Боже, спаси Францию! Наблюдая за парижанами | страница 34
Оставив за спиной перуанских флейтистов, развлекавших толпы фотографирующихся туристов, мы отправились любоваться многообразием парижских крыш.
Во времена Ван Гога Монмартр был загородным местечком, куда художники приезжали в поисках вдохновения, свежего воздуха и дешевой выпивки. Теперь же Монмартр безраздельно поглощен городом. Но здесь все же витает особое настроение, возможно, благодаря тому, что ты оказываешься над городом. Отсюда можно вглядываться в запутанный лабиринт серых крыш, которые, вероятно, мало изменили свой облик с прошлого столетия. Справа от нас пряталась за золотыми каштанами Эйфелева башня; высотки, случайно затесавшиеся в ряды нарядных домов, казались чужеродными, хотя постепенно взгляд добирался и до современных строений на окраинах города. Присмотревшись, я разглядел бело-голубые конструкции центра Помпиду и конечно же башню Монпарнас,[64] пронзающую сердце Парижа, словно черный стеклянный кинжал… И снова крыши, крыши, крыши… Париж казался мне скопищем полных романтики чердаков, забравшись на которые подрастающие бодлеры, должно быть, заполняют свои блокноты стихами… При этой мысли я не мог сдержать улыбки.

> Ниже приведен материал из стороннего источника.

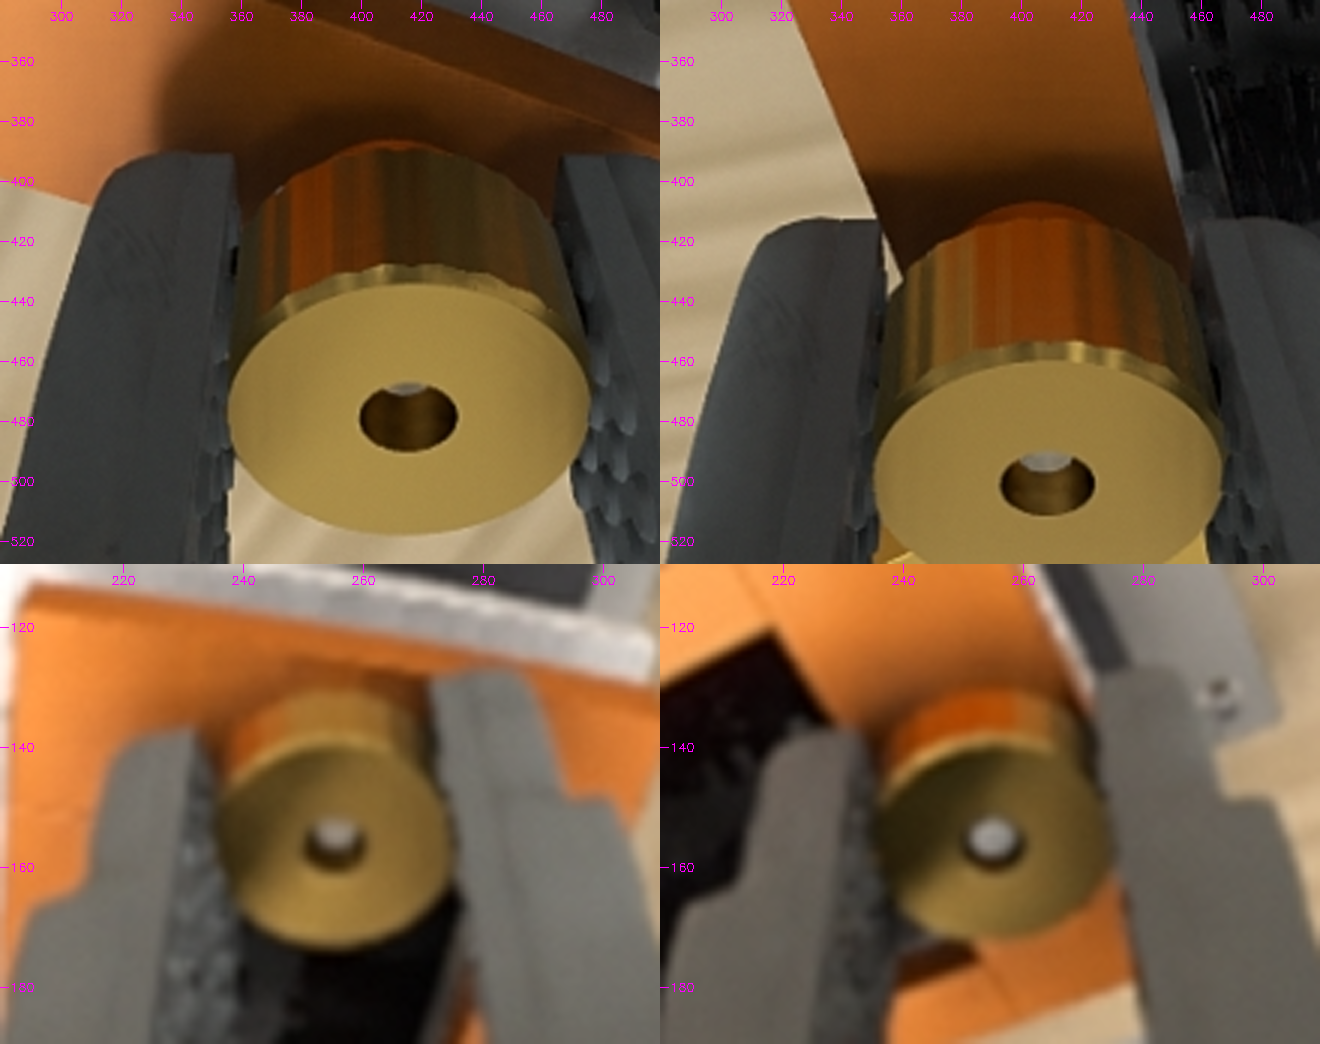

— Эта картинка так шаблонна, — с досадой констатировала Алекса.
«Что это, — задумался я, — то, что для меня joie для нее tristesse?»
— Для меня это не шаблон, я здесь впервые.
— Хм… — раздалось в ответ.
Я развернулся спиной к «шаблонной картинке» Парижа. «Давай, поддержи разговор, — подталкивал я сам себя. — Спроси, а что нравится ей».
— Тебе понравился фильм «Амели»? — С этими словами я изобразил, будто направляю подзорную трубу на улицу, что лежит внизу, на расстоянии около тридцати метров.
— Ну… — пожала плечами Алекса. — Жене — отличный режиссер, но мне ближе по духу фильм «Деликатесы».[65] Ты смотрел?
— Нет. О чем он?
— О чем?
Она задумчиво хлопала ресницами. Видимо, фильм был чересчур хорош, чтобы содержать какую-то сюжетную линию. «Еще одна оплошность», — подумал я.
— Там полно крупных планов. — В голосе Алексы чувствовалось раздражение. — Практически половину фильма на экране только глаза Одри Тоту.
— Почему бы нет? Красивые глаза, — попытался пошутить я, догадавшись, что она говорит про «Амели».
— Вот именно, — снова раздался возмущенный голос Алексы.
На мгновение меня охватила паника. Я подумал: «Может быть, Алекса решила, что я пригласил ее с целью прочитать мне лекцию на тему „Эстетика современной Франции“? Но это не сблизит, а разобщит нас, прежде чем дело дойдет до главного!»